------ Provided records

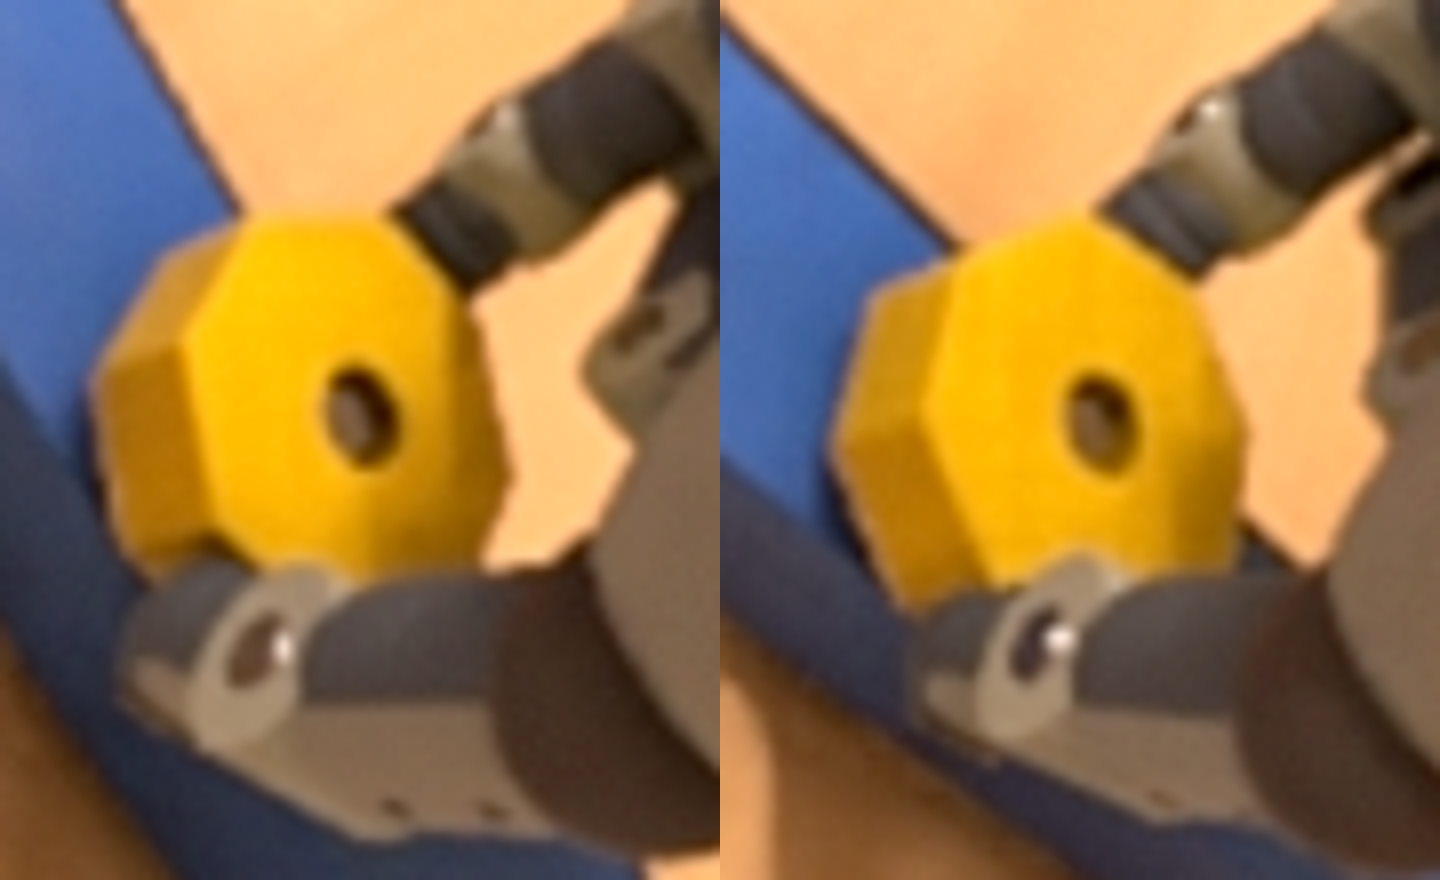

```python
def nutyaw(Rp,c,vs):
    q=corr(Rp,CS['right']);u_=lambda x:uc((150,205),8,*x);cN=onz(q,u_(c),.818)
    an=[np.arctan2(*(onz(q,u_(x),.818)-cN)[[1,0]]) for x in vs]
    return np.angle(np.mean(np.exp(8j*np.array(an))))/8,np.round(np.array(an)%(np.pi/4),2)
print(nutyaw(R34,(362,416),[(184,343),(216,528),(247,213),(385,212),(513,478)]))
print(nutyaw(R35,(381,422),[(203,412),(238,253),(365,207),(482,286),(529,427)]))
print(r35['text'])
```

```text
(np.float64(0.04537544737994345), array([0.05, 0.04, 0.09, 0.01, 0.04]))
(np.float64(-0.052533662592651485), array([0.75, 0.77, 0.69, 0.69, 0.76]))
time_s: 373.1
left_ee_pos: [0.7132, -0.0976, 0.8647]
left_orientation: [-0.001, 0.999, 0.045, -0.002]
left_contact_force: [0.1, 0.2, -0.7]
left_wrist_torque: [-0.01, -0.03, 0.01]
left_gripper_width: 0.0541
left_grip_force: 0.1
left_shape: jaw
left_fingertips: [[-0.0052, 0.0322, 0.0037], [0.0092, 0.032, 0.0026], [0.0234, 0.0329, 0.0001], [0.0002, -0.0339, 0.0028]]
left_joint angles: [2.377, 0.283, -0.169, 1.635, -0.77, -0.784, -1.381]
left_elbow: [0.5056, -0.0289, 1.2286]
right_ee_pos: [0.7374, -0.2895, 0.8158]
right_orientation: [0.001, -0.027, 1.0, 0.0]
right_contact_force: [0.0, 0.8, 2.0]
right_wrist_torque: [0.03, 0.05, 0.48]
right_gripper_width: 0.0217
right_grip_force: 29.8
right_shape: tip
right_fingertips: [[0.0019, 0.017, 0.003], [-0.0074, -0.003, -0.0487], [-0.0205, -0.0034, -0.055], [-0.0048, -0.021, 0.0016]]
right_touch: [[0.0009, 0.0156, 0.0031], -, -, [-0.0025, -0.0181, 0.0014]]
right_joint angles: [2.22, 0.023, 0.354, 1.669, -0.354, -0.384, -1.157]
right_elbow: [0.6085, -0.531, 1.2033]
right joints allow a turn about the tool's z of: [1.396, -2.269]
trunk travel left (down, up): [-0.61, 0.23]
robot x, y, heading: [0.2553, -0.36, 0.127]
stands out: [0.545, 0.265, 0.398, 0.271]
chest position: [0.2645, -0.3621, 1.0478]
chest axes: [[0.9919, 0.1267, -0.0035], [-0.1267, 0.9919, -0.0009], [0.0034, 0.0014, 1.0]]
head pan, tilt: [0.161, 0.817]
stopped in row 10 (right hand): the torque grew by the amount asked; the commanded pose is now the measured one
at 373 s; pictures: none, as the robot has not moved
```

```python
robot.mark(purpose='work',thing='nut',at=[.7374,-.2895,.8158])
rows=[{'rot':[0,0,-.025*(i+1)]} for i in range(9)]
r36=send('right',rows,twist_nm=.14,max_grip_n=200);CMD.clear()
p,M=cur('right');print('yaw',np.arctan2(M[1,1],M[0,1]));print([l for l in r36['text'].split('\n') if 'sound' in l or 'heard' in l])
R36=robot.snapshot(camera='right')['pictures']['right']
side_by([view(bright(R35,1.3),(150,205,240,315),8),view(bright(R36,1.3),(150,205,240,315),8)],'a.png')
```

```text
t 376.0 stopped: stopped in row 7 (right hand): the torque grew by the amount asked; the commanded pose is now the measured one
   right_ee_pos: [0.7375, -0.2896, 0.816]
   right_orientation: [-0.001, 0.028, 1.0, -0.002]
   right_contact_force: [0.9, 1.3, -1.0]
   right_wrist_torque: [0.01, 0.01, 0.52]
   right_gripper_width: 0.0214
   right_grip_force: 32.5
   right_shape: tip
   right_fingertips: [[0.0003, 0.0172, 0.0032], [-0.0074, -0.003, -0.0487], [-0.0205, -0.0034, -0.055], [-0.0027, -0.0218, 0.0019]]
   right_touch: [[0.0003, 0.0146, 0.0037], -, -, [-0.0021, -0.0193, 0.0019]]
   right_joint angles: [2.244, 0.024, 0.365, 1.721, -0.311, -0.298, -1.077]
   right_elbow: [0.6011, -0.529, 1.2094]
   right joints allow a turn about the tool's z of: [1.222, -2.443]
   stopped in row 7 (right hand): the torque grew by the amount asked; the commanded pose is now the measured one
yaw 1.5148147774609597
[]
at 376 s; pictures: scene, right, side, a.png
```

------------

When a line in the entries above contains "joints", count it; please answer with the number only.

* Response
2